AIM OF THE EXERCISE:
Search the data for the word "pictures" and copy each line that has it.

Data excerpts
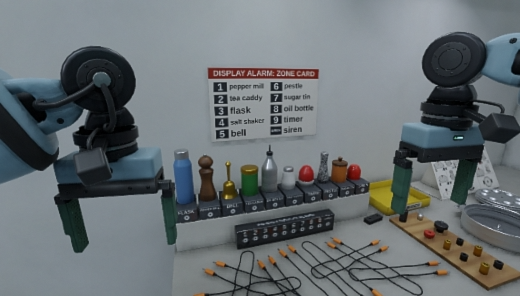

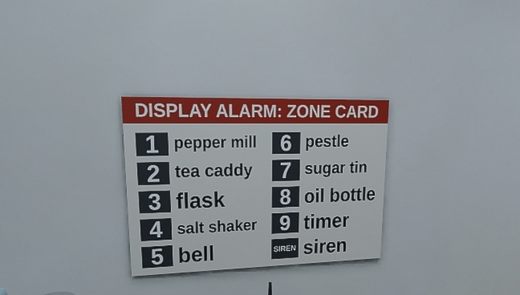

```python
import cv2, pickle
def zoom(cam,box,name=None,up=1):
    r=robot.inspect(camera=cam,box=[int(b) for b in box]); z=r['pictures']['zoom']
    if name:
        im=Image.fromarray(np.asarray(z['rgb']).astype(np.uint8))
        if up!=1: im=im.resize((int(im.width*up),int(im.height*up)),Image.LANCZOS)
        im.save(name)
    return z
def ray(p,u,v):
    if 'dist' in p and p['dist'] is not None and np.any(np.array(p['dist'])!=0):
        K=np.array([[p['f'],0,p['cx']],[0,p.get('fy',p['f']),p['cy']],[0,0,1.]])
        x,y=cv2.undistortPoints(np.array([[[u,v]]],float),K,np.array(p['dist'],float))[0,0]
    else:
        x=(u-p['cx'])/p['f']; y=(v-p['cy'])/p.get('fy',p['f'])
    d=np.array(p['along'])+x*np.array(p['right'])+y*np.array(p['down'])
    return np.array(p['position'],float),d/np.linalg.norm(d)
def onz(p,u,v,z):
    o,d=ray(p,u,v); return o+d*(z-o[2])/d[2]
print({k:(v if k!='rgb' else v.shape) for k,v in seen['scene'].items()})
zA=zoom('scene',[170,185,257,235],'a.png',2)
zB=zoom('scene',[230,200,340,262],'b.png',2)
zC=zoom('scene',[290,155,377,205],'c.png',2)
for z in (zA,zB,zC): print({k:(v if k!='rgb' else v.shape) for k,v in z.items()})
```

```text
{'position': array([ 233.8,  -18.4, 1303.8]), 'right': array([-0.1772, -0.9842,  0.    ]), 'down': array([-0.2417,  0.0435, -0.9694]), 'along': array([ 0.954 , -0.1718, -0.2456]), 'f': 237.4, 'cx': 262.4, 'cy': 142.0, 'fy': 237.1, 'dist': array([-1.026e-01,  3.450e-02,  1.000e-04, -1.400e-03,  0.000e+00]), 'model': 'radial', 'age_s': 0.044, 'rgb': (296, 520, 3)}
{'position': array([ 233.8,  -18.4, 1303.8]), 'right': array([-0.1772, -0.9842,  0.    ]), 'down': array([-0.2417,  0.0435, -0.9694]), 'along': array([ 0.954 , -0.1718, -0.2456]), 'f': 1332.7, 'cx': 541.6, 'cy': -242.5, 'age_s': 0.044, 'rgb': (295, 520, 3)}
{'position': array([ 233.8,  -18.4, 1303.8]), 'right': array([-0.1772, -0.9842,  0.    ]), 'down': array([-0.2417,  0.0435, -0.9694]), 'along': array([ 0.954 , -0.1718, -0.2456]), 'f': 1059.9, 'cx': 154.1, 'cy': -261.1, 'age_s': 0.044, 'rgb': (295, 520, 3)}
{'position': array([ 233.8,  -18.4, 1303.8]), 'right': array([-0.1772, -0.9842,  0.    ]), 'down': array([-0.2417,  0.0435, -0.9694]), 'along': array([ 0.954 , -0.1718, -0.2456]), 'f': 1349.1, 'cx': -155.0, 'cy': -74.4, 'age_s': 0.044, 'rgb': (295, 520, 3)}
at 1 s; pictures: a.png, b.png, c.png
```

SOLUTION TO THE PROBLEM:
    r=robot.inspect(camera=cam,box=[int(b) for b in box]); z=r['pictures']['zoom']
at 1 s; pictures: a.png, b.png, c.png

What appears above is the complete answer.